Scientific classification
- Kingdom: Plantae
- Clade: Tracheophytes
- Clade: Angiosperms
- Clade: Eudicots
- Clade: Rosids
- Order: Fabales
- Family: Fabaceae
- Subfamily: Caesalpinioideae
- Clade: Mimosoid clade
- Genus: Acacia
- Species: A. castanostegia
- Binomial name: Acacia castanostegia Maslin
- Synonyms: Acacia aff. pachypoda [P43] (K.R.Newbey 5820); Racosperma castanostegium (Maslin) Pedley;

= Acacia castanostegia =

- Genus: Acacia
- Species: castanostegia
- Authority: Maslin
- Synonyms: Acacia aff. pachypoda [P43] (K.R.Newbey 5820), Racosperma castanostegium (Maslin) Pedley

Species of legume

Acacia castanostegia is a species of flowering plant in the family Fabaceae and is endemic to an area in the southwest of Western Australia.
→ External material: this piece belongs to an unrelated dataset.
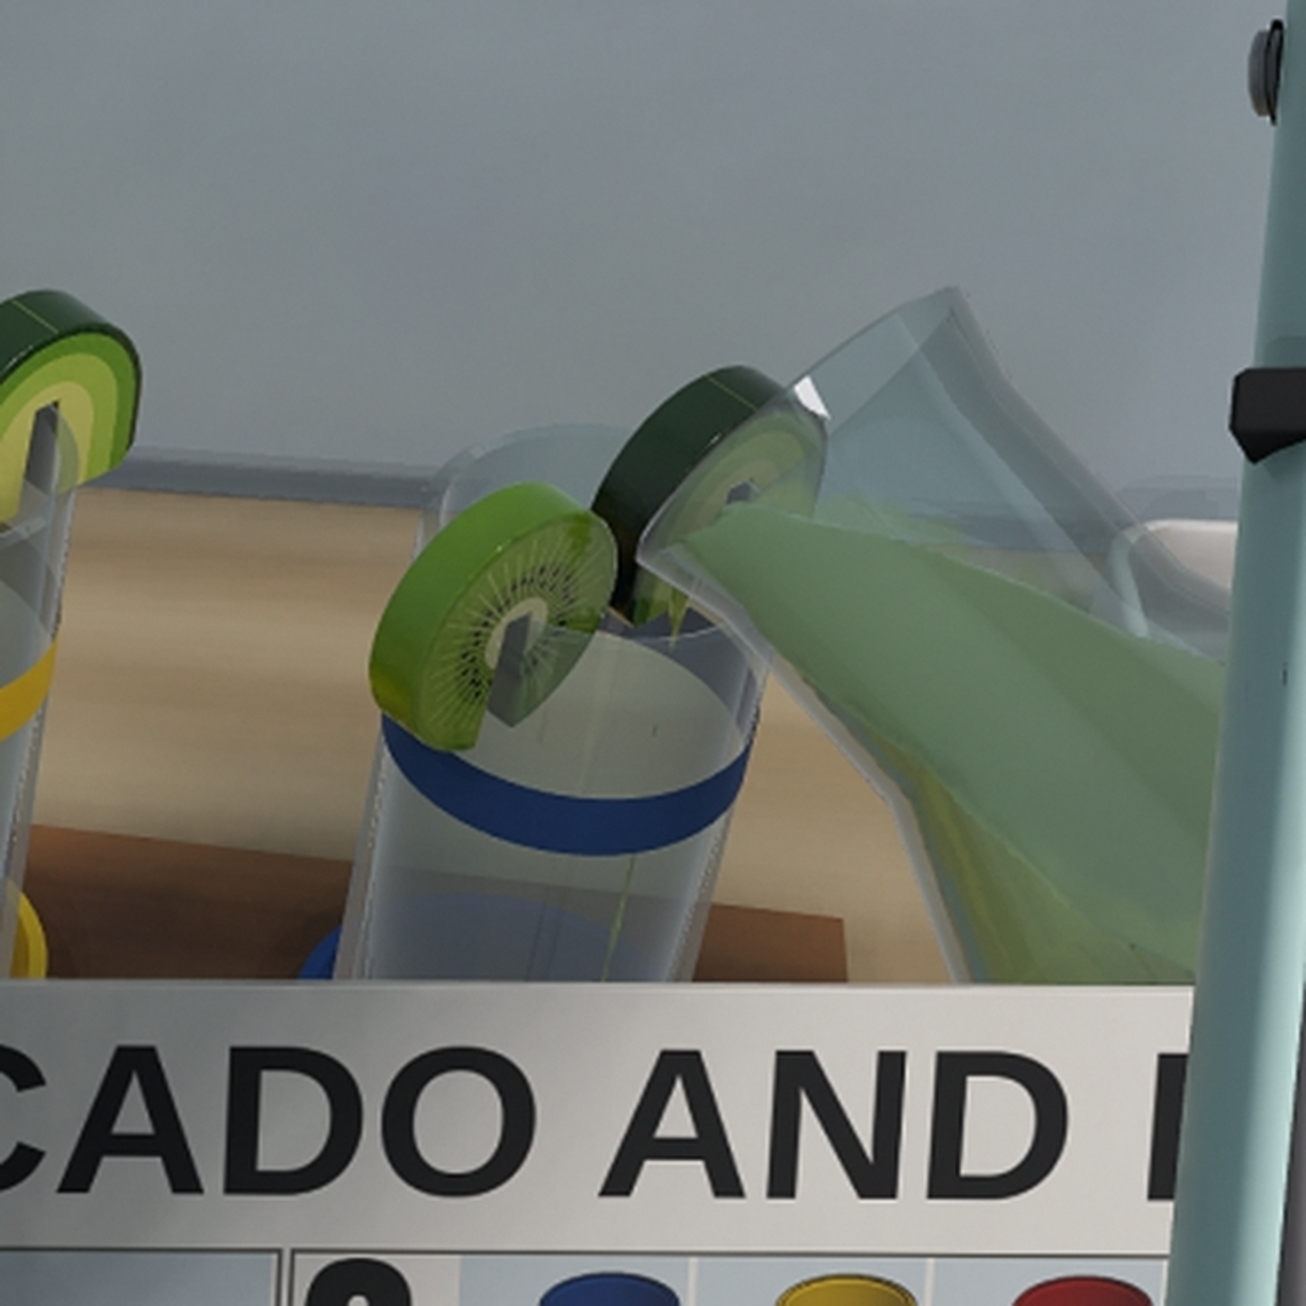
It is a dense, rounded, glabrous and prickly shrub with many branches, linear phyllodes, spherical heads of cream-coloured flowers, and linear to flattened, thinly leathery to thinly crust-like pods.

==Description==
Acacia castanostegia is a dense, spreading, glabrous and prickly shrub that typically grows up to 50 cm high, 60 cm wide, has many branches and light grey bark. The branchlets are terete and have yellow ribs alternating with brown to light green and covered with a white loose surface. The phyllodes are linear, 11–29 mm long, 1.0–1.5 mm wide, straight or sometimes curved, rigid and sharply pointed. The flowers are arranged in a spherical head in axils, on a peduncle 3–4.5 mm long. There are conspicuous, overlapping brown bracts at the base of the heads. Each head has 6 to 8 cream-coloured flowers. Flowering occurs from June to October, and the pods are linear, round to flattened in cross section, thinly leathery to thinly crusty, dark grey-brown 30–80 mm long and 3.0–3.5 mm wide with oblong, dark brown seeds 3.0–3.5 mm wide with a creamy white, club-shaped aril.
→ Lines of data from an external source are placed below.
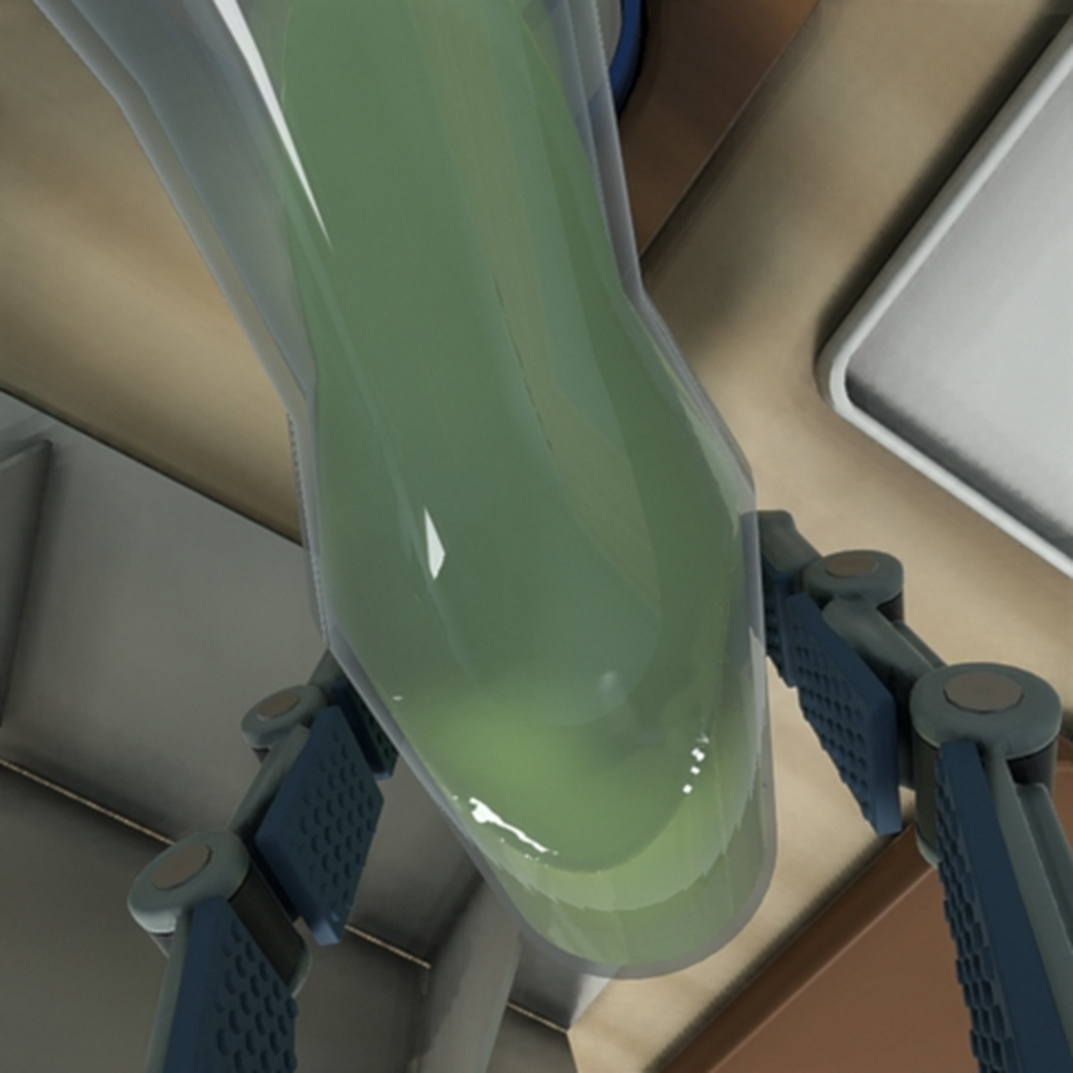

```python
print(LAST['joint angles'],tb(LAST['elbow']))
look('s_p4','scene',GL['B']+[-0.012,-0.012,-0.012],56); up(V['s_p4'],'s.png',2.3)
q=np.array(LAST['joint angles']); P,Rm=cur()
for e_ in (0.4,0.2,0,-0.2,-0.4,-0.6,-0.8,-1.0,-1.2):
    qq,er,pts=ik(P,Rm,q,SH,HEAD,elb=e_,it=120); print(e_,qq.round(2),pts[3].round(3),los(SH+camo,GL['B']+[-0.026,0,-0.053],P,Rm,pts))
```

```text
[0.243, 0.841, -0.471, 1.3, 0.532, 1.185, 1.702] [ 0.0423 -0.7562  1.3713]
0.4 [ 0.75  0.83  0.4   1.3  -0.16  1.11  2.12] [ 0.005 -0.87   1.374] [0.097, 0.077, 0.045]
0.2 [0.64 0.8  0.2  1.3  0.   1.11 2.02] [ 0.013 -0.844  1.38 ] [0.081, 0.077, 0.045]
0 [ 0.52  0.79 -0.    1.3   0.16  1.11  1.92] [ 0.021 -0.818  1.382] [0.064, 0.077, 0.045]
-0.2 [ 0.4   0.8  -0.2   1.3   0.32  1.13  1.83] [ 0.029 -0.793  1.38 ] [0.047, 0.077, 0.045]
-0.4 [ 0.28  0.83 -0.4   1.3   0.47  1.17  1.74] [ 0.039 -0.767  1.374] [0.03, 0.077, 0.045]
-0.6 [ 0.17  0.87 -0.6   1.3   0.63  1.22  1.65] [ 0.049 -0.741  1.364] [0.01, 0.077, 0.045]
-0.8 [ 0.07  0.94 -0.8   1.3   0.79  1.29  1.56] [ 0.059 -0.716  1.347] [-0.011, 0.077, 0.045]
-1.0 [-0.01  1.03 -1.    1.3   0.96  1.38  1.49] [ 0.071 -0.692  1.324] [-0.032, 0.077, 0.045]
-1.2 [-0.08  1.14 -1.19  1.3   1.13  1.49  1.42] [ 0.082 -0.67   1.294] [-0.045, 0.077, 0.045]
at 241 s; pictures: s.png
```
This wattle species is closely related to Acacia pachypoda.

==Taxonomy==
Acacia castanostegia was first formally described in 1999 by Bruce Maslin in the journal Nuytsia from specimens collected 18 km north of Mount Holland and 92 km south-south-east of Southern Cross by Ken Newbey in 1979. The specific epithet (castanostegia) means 'a chestnut brown shelter or cover', referring to the conspicuous brown bracts that enclose the young heads of flowers.

==Distribution and habitat==
This species of wattle grows in sand and gravelly soils in woodland, open scrub and heath in scattered locations in the Coolgardie and Mallee bioregions of south-western Western Australia.

==Conservation status==
Acacia castanostegia is listed as "not threatened" by the Government of Western Australia Department of Biodiversity, Conservation and Attractions.